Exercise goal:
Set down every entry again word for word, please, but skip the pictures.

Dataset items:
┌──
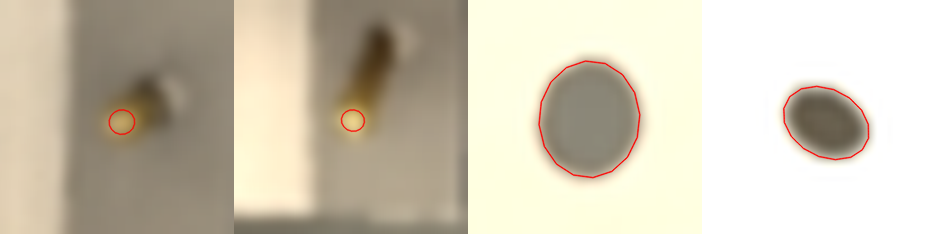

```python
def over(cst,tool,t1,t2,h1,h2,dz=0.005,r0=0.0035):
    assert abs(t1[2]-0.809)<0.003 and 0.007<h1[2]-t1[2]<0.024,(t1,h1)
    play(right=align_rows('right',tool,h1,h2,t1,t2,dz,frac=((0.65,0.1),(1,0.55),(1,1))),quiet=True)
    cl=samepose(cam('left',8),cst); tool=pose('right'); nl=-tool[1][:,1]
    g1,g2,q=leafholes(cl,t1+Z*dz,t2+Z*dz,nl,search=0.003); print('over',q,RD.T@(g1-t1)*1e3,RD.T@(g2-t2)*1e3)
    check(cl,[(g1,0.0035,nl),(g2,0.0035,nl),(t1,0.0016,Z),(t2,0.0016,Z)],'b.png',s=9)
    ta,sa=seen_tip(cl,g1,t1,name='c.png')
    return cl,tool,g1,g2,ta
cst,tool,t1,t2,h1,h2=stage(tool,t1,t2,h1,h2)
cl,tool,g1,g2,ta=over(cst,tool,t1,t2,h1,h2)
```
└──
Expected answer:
```python
def over(cst,tool,t1,t2,h1,h2,dz=0.005,r0=0.0035):
    assert abs(t1[2]-0.809)<0.003 and 0.007<h1[2]-t1[2]<0.024,(t1,h1)
    play(right=align_rows('right',tool,h1,h2,t1,t2,dz,frac=((0.65,0.1),(1,0.55),(1,1))),quiet=True)
    cl=samepose(cam('left',8),cst); tool=pose('right'); nl=-tool[1][:,1]
    g1,g2,q=leafholes(cl,t1+Z*dz,t2+Z*dz,nl,search=0.003); print('over',q,RD.T@(g1-t1)*1e3,RD.T@(g2-t2)*1e3)
    check(cl,[(g1,0.0035,nl),(g2,0.0035,nl),(t1,0.0016,Z),(t2,0.0016,Z)],'b.png',s=9)
    ta,sa=seen_tip(cl,g1,t1,name='c.png')
    return cl,tool,g1,g2,ta
cst,tool,t1,t2,h1,h2=stage(tool,t1,t2,h1,h2)
cl,tool,g1,g2,ta=over(cst,tool,t1,t2,h1,h2)
```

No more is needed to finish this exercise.